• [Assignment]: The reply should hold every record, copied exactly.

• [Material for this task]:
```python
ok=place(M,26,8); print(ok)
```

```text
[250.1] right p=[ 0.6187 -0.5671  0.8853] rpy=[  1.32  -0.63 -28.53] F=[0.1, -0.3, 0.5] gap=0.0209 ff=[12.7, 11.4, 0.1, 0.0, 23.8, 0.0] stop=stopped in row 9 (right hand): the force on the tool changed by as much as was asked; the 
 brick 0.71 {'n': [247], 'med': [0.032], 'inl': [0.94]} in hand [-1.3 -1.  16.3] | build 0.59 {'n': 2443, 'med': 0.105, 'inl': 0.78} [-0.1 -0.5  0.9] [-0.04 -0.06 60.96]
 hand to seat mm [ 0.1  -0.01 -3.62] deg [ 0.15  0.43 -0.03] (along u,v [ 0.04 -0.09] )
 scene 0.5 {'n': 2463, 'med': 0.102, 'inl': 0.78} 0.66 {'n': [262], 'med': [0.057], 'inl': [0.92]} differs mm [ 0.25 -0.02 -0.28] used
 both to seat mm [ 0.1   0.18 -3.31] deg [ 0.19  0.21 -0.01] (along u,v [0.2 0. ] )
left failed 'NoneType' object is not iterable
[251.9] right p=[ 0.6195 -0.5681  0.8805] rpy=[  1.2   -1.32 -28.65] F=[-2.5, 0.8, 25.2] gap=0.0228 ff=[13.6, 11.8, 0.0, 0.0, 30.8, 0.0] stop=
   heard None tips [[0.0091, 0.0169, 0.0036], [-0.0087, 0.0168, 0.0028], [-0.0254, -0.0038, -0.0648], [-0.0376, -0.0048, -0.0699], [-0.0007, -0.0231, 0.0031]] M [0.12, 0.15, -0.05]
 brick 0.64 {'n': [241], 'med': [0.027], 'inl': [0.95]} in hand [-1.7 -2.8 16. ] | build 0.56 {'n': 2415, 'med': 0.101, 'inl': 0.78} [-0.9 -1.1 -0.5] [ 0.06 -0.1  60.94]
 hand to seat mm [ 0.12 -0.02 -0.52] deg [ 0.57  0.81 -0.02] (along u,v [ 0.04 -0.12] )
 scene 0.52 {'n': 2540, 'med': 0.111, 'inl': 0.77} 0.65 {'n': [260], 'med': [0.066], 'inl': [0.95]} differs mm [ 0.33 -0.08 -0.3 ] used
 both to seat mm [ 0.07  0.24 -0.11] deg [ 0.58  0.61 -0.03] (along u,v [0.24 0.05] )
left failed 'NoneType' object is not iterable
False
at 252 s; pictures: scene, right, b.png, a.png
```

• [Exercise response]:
```python
ok=place(M,26,8); print(ok)
```

```text
[250.1] right p=[ 0.6187 -0.5671  0.8853] rpy=[  1.32  -0.63 -28.53] F=[0.1, -0.3, 0.5] gap=0.0209 ff=[12.7, 11.4, 0.1, 0.0, 23.8, 0.0] stop=stopped in row 9 (right hand): the force on the tool changed by as much as was asked; the 
 brick 0.71 {'n': [247], 'med': [0.032], 'inl': [0.94]} in hand [-1.3 -1.  16.3] | build 0.59 {'n': 2443, 'med': 0.105, 'inl': 0.78} [-0.1 -0.5  0.9] [-0.04 -0.06 60.96]
 hand to seat mm [ 0.1  -0.01 -3.62] deg [ 0.15  0.43 -0.03] (along u,v [ 0.04 -0.09] )
 scene 0.5 {'n': 2463, 'med': 0.102, 'inl': 0.78} 0.66 {'n': [262], 'med': [0.057], 'inl': [0.92]} differs mm [ 0.25 -0.02 -0.28] used
 both to seat mm [ 0.1   0.18 -3.31] deg [ 0.19  0.21 -0.01] (along u,v [0.2 0. ] )
left failed 'NoneType' object is not iterable
[251.9] right p=[ 0.6195 -0.5681  0.8805] rpy=[  1.2   -1.32 -28.65] F=[-2.5, 0.8, 25.2] gap=0.0228 ff=[13.6, 11.8, 0.0, 0.0, 30.8, 0.0] stop=
   heard None tips [[0.0091, 0.0169, 0.0036], [-0.0087, 0.0168, 0.0028], [-0.0254, -0.0038, -0.0648], [-0.0376, -0.0048, -0.0699], [-0.0007, -0.0231, 0.0031]] M [0.12, 0.15, -0.05]
 brick 0.64 {'n': [241], 'med': [0.027], 'inl': [0.95]} in hand [-1.7 -2.8 16. ] | build 0.56 {'n': 2415, 'med': 0.101, 'inl': 0.78} [-0.9 -1.1 -0.5] [ 0.06 -0.1  60.94]
 hand to seat mm [ 0.12 -0.02 -0.52] deg [ 0.57  0.81 -0.02] (along u,v [ 0.04 -0.12] )
 scene 0.52 {'n': 2540, 'med': 0.111, 'inl': 0.77} 0.65 {'n': [260], 'med': [0.066], 'inl': [0.95]} differs mm [ 0.33 -0.08 -0.3 ] used
 both to seat mm [ 0.07  0.24 -0.11] deg [ 0.58  0.61 -0.03] (along u,v [0.24 0.05] )
left failed 'NoneType' object is not iterable
False
at 252 s; pictures: scene, right, b.png, a.png
```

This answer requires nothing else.